Things have been quiet--a little too quiet--since Sandy and Athena left the building, but we kind of expected the calm after the storms. Typically, after an intense period of storminess we will see 2-3 weeks of dead time. We're about 2 weeks into that dead zone so we should see a shift in the pattern any time soon. With colder air in play--winter officially starts in a month--the precipitation we'll be talking about for the most part from now on will be snow.
We might see a fee snow showers on Friday night into Saturday of this week, but the big scuttlebutt around the weather water cooler is a possible storm for Tuesday the 27th. The computer models in North America and in Europe are very much in disagreement about this storm, so we are definitely not overly amped for a major round of precip. Usually we see a little more computer model agreement by this point, and then a few days of disagreement, before the models then all re-align in the 36 or 48 hour run-up to a storm. That's the typical meteorological pattern, and we don't have that scenario emerging.

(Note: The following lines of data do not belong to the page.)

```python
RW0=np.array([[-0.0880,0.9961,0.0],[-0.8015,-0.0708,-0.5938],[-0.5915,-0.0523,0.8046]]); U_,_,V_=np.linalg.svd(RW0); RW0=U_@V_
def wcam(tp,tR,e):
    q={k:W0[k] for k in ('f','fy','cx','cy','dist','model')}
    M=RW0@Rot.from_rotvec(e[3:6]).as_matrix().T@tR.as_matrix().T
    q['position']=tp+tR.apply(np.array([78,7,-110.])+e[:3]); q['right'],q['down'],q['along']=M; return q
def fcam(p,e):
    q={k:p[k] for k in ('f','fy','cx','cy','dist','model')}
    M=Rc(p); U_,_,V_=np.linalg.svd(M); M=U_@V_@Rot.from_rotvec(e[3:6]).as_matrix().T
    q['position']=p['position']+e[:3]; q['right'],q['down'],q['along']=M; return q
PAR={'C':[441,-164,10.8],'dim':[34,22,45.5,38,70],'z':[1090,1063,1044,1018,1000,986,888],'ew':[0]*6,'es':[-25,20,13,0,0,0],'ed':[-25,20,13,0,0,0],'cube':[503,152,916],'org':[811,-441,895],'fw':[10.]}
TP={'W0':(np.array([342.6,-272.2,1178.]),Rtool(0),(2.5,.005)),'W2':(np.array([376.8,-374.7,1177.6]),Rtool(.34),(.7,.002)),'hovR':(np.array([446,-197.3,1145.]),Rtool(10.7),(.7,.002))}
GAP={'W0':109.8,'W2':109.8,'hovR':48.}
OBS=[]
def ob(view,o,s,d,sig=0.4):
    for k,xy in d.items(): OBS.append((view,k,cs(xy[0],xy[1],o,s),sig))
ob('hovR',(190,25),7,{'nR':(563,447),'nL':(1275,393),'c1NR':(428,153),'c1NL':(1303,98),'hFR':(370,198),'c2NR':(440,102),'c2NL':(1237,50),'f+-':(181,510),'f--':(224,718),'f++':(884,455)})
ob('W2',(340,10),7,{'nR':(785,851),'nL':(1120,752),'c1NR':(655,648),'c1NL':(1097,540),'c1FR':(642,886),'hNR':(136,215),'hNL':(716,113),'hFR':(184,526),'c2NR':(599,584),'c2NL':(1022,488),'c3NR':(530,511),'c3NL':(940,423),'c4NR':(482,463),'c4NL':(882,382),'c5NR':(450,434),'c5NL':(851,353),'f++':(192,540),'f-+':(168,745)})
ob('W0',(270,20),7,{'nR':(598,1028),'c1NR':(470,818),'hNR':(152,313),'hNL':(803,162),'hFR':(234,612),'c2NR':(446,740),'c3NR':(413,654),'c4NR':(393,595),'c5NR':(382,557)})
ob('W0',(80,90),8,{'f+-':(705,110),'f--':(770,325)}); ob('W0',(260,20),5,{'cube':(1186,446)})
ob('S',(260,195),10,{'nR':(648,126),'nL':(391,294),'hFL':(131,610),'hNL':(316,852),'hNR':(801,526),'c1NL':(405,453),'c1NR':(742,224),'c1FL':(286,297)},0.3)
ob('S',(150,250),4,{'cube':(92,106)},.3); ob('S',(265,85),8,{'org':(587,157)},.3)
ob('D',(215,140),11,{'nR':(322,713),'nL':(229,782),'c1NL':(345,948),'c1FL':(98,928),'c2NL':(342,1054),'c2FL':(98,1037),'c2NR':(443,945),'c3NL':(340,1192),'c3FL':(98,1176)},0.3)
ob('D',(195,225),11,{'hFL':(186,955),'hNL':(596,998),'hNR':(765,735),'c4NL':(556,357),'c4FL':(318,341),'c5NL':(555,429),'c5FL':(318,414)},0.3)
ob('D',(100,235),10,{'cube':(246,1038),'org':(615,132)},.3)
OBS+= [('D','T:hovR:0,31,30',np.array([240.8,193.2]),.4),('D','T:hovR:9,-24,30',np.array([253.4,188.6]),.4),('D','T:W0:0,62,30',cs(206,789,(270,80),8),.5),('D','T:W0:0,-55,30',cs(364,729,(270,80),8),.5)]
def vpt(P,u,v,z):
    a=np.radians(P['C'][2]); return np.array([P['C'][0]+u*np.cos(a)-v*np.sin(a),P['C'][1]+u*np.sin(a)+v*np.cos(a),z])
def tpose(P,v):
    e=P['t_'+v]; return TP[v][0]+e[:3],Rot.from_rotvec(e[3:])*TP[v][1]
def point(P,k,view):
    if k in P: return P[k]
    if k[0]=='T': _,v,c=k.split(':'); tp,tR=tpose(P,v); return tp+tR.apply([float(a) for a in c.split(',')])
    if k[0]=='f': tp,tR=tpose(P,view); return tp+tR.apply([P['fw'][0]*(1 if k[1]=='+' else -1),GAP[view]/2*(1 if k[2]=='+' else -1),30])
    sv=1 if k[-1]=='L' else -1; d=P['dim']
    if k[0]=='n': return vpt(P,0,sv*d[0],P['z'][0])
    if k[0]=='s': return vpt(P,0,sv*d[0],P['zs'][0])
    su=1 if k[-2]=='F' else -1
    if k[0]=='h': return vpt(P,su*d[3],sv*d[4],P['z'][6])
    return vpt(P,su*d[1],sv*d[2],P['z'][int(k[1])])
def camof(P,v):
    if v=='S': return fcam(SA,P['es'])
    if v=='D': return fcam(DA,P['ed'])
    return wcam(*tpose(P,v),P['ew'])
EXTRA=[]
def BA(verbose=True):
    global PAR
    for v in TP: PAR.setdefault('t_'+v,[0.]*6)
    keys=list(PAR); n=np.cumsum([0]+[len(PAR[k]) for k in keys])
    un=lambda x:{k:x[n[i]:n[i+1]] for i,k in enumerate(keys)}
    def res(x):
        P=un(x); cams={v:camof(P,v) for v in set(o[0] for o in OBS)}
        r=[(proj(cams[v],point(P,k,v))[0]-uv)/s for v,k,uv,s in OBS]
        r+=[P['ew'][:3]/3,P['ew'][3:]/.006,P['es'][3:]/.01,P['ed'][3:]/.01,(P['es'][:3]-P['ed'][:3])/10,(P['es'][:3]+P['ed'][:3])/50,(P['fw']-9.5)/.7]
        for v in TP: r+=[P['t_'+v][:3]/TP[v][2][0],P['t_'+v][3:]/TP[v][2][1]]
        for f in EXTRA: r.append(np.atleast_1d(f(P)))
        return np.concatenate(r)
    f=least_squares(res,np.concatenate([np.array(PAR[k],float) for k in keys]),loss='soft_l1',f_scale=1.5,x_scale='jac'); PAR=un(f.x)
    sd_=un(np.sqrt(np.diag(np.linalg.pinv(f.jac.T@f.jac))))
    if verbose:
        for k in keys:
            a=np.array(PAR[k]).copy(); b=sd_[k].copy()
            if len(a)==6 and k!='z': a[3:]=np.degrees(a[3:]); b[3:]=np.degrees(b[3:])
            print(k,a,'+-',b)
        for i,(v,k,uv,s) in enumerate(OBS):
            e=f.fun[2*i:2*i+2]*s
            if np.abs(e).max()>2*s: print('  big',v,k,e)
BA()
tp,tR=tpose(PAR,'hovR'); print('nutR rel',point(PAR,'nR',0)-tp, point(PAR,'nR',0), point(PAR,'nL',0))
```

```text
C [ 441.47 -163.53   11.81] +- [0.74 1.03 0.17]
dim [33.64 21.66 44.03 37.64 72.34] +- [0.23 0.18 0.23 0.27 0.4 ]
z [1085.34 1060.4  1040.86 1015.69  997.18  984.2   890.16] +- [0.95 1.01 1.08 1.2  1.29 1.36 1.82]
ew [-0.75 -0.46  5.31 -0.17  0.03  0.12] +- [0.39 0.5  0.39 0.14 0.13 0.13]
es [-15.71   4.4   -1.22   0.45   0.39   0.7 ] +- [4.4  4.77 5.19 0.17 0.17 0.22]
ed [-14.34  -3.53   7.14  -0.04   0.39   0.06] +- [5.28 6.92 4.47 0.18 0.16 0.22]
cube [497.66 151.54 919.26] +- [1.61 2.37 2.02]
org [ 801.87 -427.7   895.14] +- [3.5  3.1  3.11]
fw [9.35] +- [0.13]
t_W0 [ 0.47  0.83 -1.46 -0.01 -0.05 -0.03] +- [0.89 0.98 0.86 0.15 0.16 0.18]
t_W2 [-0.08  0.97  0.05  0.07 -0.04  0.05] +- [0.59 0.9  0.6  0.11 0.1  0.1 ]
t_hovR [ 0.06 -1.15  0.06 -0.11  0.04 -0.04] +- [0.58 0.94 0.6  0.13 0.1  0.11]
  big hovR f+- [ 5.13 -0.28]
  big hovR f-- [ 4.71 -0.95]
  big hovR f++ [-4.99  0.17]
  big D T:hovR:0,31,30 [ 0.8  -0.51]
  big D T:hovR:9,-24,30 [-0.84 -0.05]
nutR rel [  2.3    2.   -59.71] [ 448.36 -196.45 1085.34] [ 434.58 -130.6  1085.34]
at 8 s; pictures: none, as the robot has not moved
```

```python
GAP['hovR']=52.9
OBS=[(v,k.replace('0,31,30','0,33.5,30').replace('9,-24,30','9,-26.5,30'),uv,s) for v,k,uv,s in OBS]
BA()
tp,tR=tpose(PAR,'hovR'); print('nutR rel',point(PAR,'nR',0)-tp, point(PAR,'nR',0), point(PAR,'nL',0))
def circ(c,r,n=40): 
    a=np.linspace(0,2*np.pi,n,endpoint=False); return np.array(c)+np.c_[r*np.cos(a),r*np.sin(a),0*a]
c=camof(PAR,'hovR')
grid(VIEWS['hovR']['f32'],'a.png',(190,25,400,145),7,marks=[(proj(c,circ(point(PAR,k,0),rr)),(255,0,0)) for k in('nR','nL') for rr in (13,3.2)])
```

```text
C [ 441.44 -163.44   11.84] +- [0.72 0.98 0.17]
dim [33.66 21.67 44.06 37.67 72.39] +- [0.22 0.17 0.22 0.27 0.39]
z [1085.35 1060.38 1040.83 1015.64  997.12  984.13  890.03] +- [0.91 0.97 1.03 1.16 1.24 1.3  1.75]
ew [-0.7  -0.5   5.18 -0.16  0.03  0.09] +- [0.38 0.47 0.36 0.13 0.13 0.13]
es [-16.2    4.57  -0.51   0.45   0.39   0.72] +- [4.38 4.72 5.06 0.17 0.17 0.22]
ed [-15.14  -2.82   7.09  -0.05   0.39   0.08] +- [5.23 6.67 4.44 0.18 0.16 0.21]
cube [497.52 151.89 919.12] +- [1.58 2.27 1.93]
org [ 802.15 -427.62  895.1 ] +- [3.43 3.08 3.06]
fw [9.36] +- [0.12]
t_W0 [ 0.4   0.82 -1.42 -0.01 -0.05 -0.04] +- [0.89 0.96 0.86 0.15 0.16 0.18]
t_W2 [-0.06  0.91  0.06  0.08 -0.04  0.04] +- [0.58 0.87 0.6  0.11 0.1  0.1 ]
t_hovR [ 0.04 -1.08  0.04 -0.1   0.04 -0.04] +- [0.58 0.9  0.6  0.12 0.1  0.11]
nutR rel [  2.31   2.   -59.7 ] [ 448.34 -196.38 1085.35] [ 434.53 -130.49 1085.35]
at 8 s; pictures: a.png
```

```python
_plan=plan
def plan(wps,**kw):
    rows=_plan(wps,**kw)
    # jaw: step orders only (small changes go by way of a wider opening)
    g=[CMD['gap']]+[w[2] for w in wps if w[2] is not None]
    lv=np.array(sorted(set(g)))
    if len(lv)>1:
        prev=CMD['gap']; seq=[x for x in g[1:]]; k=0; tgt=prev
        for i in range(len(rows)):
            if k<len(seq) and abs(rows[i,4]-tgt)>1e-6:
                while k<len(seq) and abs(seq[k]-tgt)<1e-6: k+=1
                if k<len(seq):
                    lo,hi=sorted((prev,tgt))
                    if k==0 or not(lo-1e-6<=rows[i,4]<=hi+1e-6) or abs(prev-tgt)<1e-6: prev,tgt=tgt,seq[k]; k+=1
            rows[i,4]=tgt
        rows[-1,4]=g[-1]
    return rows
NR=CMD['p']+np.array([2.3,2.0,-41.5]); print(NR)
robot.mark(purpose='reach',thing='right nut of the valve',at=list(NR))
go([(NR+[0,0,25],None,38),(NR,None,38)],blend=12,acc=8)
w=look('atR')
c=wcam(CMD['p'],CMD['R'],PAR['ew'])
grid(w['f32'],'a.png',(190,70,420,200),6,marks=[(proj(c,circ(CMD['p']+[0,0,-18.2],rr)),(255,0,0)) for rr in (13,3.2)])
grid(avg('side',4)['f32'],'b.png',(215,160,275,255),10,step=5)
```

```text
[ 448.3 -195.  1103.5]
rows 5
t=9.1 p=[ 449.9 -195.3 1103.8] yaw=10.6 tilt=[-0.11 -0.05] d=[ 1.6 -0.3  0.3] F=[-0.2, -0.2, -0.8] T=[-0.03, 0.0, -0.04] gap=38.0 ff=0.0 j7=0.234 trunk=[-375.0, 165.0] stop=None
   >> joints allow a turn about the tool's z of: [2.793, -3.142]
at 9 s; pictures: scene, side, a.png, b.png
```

The storm for the 27th bears watching, but that could prove to be difficult given the tryptophan that will be coursing through most of the GSD staffers veins as of Thursday afternoon. We're certainly not ready to give it an official name just yet, but if we were to, we will be going with a male name because it will come out of the west (also another sign that it has little chance of being a blockbuster).
We'll report again on Saturday or Sunday about the possibility of a closure or delay on the 27th. Prost!